Ровно в три Кристина входила в бар ОТРК. За четырнадцать лет останкинский телецентр весьма преобразился. Фойе основного здания утыкали коммерческие ларьки с дешевым челночным товаром из Китая и Турции, который выдавался за японский или итальянский. Телецентр теперь больше смахивал на барахолку, чем на место прочистки мозгов населению. Окалину торгашеский дух раздражал, он выветривал тот неповторимый запах, который отличал ТТЦ и влюблял в себя с порога. Но некоторые уголки умудрились не отдаться новым временам, и среди них — этот уютный бар с пухлыми креслами, впервые принявшими усталые зады телевизионщиков в восьмидесятом году, когда олимпийские трибуны отрыдались вслед улетающему мишке. Она оглянулась у входа и в одном из кресел увидела Ольгу, призывно махавшую рукой.
— Привет! Я взяла тебе двойной кофе и две буженины, нормально?
— Спасибо, — Кристина опустилась в соседнее кресло и принялась с аппетитом уплетать бутерброды. — Вкусно!
— Болезная ты моя, — сочувственно вздохнула Хлопушина, — когда мозги-то пролечишь? Небось, вся в делах, и поесть по-человечески некогда.
— Мозги не пролечивают, но прочищают, — с набитым ртом заметила «болезная», — а много есть вредно.
— Вредно мотаться, как угорелая, высунув язык, не высыпаться, трахаться раз в месяц с мужем, не общаться с подругой. Вот скажи, когда ты со мной в последний раз говорила?
— Оль, не занудствуй, а? Тебе бы сейчас очки, прямую темную юбку, коричневую блузку и указку — вылитая Ольга Федоровна.
— Это еще кто?
— Твоя тезка, — улыбнулась Кристина, — моя классная, жуткая зануда! Ты лучше признайся, почему так сияешь? Вашу картину выдвигают на «Оскара», и ты едешь в Голливуд? Или клад нарыла?

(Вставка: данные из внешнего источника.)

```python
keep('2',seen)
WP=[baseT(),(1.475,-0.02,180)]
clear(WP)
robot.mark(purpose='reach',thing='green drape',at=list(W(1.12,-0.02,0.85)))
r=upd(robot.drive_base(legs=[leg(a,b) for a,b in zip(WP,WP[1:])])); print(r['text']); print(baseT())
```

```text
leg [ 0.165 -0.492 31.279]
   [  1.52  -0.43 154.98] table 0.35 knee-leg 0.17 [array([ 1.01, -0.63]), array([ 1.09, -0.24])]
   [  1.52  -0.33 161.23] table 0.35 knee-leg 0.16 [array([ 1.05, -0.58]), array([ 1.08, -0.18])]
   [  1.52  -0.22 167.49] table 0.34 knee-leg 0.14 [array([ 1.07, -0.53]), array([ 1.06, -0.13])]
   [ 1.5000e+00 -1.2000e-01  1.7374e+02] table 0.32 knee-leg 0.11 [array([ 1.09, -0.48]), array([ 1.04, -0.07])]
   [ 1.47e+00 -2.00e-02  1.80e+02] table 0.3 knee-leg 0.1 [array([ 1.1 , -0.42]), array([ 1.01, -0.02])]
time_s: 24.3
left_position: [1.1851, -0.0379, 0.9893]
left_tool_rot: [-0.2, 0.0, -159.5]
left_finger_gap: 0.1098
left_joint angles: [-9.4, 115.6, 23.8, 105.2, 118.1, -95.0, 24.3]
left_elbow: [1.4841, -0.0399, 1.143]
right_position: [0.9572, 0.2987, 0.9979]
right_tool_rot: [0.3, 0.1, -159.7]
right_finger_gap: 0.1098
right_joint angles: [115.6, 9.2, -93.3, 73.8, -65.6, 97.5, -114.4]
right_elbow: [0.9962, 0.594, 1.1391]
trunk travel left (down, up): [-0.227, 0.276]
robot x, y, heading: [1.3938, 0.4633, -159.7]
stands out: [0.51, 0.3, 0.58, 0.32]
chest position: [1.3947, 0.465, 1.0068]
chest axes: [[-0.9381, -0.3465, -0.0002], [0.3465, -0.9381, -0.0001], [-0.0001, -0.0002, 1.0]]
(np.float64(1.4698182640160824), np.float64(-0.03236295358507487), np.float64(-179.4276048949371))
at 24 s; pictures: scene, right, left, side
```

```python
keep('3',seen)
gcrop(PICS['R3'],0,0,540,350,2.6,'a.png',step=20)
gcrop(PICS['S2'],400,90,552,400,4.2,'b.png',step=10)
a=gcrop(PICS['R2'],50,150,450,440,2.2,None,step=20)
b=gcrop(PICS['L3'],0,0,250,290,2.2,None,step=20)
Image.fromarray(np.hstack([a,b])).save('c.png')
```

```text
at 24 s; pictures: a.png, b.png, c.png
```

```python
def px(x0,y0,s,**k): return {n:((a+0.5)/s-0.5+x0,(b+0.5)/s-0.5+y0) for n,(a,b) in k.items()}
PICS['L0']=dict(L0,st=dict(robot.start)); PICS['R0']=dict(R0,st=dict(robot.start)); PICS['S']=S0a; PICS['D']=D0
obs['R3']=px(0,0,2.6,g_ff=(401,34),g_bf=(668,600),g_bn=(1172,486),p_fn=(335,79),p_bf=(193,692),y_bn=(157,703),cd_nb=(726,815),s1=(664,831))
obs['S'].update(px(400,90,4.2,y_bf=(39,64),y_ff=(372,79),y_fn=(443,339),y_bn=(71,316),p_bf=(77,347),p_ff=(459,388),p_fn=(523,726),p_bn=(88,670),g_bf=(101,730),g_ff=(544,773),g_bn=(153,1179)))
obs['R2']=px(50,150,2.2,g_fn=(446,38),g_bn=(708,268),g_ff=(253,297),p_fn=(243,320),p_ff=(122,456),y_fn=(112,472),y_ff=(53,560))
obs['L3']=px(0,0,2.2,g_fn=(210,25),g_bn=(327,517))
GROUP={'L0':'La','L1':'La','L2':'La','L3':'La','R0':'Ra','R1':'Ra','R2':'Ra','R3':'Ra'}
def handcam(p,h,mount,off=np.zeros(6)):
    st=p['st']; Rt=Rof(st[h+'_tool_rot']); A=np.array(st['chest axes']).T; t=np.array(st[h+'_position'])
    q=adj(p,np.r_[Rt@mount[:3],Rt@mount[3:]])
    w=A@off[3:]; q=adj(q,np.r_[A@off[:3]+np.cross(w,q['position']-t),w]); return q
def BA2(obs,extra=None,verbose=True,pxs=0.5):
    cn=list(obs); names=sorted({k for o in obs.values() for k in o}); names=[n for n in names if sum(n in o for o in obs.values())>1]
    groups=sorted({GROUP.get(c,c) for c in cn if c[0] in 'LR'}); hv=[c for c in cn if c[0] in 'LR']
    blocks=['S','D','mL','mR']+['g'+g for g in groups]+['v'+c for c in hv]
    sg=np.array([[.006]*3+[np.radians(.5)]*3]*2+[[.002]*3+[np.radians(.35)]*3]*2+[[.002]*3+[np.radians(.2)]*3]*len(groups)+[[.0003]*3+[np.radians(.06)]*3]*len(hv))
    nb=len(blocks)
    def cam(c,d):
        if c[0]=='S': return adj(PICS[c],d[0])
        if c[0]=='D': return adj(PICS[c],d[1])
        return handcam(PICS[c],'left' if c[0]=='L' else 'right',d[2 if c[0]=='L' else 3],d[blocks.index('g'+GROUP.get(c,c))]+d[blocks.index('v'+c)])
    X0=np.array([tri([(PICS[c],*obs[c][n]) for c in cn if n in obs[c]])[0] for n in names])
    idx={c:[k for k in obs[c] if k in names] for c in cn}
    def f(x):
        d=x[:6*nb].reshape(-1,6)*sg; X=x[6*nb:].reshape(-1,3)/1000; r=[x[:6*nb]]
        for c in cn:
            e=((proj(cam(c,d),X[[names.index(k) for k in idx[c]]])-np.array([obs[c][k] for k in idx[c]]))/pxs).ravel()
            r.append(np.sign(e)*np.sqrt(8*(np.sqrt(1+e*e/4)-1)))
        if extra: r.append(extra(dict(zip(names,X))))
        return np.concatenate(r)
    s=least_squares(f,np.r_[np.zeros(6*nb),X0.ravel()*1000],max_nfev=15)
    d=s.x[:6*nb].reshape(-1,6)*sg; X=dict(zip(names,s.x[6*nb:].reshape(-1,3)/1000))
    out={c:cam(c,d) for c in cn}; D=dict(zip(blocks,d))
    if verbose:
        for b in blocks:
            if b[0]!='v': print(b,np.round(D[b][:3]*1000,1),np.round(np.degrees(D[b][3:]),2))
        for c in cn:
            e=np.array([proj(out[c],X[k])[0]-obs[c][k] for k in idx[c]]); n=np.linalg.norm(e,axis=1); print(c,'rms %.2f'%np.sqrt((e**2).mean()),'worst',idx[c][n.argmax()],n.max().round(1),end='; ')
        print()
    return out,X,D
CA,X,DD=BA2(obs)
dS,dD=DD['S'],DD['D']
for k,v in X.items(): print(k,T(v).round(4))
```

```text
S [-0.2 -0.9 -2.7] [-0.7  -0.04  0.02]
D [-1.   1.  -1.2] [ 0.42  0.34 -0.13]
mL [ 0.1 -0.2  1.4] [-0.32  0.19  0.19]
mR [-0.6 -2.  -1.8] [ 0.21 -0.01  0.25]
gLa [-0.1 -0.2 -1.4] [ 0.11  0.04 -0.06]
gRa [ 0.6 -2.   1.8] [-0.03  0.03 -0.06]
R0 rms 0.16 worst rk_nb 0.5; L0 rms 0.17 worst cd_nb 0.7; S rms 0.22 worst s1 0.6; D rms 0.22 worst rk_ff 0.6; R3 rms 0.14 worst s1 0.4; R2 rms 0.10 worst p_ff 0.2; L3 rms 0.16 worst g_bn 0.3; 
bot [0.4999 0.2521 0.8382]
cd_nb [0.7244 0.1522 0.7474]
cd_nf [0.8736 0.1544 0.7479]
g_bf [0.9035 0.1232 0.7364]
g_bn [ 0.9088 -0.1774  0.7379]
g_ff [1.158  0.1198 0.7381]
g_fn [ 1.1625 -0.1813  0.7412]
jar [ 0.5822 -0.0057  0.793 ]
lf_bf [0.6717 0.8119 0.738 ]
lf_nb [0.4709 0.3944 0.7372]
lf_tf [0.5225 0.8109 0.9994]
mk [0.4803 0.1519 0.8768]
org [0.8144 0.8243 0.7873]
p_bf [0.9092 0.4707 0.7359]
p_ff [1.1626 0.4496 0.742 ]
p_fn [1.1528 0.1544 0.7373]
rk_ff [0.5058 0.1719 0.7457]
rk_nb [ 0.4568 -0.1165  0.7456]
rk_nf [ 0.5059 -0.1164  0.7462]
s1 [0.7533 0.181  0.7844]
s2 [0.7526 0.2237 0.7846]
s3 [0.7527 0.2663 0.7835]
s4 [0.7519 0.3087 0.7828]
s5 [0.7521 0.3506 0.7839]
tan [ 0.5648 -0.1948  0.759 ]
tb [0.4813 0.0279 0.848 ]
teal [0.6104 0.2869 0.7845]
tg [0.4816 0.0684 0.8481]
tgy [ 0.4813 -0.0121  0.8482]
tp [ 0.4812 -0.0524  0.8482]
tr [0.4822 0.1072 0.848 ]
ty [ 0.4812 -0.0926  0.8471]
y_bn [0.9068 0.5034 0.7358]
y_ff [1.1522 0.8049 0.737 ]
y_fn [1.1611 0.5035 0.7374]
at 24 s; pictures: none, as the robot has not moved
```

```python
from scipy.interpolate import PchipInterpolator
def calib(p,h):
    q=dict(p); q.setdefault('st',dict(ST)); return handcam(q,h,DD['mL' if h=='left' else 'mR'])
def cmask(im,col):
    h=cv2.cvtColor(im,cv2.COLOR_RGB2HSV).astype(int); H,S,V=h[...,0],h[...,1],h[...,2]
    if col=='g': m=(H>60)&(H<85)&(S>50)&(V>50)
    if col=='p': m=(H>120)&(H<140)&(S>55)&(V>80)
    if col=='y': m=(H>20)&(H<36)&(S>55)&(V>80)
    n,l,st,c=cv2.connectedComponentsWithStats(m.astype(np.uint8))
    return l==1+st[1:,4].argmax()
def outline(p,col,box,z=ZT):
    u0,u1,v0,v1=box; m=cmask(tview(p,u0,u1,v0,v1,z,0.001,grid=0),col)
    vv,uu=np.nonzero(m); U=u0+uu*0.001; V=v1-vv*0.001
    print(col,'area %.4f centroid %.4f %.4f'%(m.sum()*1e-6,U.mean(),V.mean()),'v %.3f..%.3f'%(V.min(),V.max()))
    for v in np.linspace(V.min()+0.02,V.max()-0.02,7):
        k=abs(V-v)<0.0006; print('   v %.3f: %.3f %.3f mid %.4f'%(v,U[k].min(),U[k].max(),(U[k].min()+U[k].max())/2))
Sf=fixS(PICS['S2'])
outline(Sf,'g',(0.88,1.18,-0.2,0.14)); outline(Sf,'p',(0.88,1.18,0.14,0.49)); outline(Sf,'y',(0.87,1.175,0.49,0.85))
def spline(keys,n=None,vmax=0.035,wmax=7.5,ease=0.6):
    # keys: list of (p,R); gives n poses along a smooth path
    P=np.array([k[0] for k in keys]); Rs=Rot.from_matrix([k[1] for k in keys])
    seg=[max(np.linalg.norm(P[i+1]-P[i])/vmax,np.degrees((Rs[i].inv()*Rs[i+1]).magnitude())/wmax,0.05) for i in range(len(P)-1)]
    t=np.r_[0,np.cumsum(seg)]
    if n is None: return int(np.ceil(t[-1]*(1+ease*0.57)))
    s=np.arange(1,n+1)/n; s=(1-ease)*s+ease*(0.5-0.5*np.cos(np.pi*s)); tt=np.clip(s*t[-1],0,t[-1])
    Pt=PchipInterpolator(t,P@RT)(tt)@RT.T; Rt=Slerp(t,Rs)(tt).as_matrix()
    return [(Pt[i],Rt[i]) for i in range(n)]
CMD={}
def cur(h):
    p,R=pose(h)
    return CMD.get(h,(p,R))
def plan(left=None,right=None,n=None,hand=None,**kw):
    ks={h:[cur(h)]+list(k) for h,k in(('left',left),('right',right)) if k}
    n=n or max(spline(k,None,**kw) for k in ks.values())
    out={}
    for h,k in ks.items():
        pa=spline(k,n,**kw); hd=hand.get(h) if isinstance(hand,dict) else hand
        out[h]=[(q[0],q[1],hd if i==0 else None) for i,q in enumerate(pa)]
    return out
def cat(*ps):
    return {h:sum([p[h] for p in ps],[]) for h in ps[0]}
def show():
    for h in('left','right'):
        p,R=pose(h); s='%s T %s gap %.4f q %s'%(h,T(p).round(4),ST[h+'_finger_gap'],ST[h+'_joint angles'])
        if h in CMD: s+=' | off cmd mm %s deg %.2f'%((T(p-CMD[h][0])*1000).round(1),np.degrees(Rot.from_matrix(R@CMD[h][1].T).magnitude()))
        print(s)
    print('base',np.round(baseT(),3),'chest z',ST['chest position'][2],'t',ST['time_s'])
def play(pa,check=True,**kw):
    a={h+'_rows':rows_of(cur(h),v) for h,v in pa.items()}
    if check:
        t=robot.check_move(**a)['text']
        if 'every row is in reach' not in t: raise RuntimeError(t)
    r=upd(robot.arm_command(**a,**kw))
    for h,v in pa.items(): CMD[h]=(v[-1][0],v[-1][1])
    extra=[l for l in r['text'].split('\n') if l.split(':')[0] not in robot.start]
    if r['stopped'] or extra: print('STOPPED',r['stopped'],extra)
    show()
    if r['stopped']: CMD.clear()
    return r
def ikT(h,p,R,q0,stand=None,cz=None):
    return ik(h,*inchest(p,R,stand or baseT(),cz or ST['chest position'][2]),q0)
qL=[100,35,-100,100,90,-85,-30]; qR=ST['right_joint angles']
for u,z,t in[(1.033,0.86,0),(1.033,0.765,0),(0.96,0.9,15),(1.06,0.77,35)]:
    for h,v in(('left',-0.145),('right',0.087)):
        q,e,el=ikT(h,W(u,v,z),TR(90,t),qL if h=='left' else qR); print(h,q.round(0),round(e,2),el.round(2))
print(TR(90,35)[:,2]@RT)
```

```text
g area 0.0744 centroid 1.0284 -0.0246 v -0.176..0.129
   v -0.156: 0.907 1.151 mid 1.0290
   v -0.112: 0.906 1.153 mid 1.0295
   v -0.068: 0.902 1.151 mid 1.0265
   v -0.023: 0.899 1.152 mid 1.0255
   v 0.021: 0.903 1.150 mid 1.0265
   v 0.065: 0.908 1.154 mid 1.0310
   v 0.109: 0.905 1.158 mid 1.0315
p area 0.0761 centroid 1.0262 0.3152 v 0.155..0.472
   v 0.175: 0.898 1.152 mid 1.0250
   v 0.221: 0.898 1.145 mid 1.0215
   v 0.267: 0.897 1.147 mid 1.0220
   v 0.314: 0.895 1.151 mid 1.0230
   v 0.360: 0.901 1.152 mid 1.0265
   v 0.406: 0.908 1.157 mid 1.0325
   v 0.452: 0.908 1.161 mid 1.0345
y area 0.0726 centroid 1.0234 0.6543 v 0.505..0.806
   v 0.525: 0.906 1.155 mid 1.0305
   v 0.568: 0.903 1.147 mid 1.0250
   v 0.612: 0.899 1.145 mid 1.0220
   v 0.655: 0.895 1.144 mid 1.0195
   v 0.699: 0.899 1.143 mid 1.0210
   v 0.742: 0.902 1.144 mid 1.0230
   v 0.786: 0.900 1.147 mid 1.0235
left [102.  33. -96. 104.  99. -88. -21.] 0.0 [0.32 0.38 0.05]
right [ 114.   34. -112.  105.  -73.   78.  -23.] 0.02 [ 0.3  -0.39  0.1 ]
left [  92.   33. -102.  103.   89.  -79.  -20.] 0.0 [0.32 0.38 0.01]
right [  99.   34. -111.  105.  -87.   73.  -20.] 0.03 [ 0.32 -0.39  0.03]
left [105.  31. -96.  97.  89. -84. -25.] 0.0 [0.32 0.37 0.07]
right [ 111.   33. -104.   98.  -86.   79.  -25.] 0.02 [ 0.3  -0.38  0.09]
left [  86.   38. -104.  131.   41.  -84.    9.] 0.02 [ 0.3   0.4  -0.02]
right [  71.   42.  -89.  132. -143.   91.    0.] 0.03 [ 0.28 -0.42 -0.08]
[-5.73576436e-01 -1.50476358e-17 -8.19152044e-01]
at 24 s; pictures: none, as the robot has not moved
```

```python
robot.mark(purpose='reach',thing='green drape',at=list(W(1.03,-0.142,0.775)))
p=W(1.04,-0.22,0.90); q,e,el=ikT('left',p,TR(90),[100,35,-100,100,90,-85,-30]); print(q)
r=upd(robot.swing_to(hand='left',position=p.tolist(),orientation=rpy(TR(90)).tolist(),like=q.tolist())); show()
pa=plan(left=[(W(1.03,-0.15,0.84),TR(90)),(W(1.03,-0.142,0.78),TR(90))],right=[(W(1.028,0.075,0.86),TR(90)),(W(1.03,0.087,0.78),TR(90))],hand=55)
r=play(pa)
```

— Почти, — кошкой промурлыкала довольная Ольга. — Я беременная, детка моя.
«Детка» поперхнулась остатками кофе.
— Тьфу ты, черт!
— Спасибо.
— Прости, это, конечно, не тебе, — справилась с приступом кашля Кристина. — Поздравляю, Олечка! Но совершенно не представляю тебя с животом, как арбуз.
— А у меня и не будет арбуза, — успокоила будущая мама, — потому что я хочу девочку. А девочки выглядят совсем по-другому.
— Как?
— Как аккуратная овальная дынька, любо-дорого глядеть!
— А что говорит по этому поводу будущий отец? Может быть, он предпочитает арбуз?
— Он еще не знает.
— А когда узнает?
— Попробует дыньку сначала на вкус, потом на вкус захочет арбуз, — развеселилась счастливица. Имя «дегустатора» она не назвала.
Недели через три Хлопушина объявилась снова. Позвонила в восемь утра, трубку снял сонный Стас. Накануне он показывал свои работы американцам, один из которых владел крупной галереей на Пятой авеню, а другой был критиком, чье мнение, как ни странно, много значило для нью-йоркских собирателей живописи. Оба от увиденного пришли в восторг, и тут же пригласили русского художника в Штаты. Их восторгом заразился Корецкий, который до двух ночи не давал жене спать, строя наполеоновские планы. Сегодня «строитель» мог дрыхнуть до двенадцати, а у Кристины в это время уже эфир.
— Криська, — позвал из спальни Стас, она как раз открывала входную дверь, — тебя хочет Оля!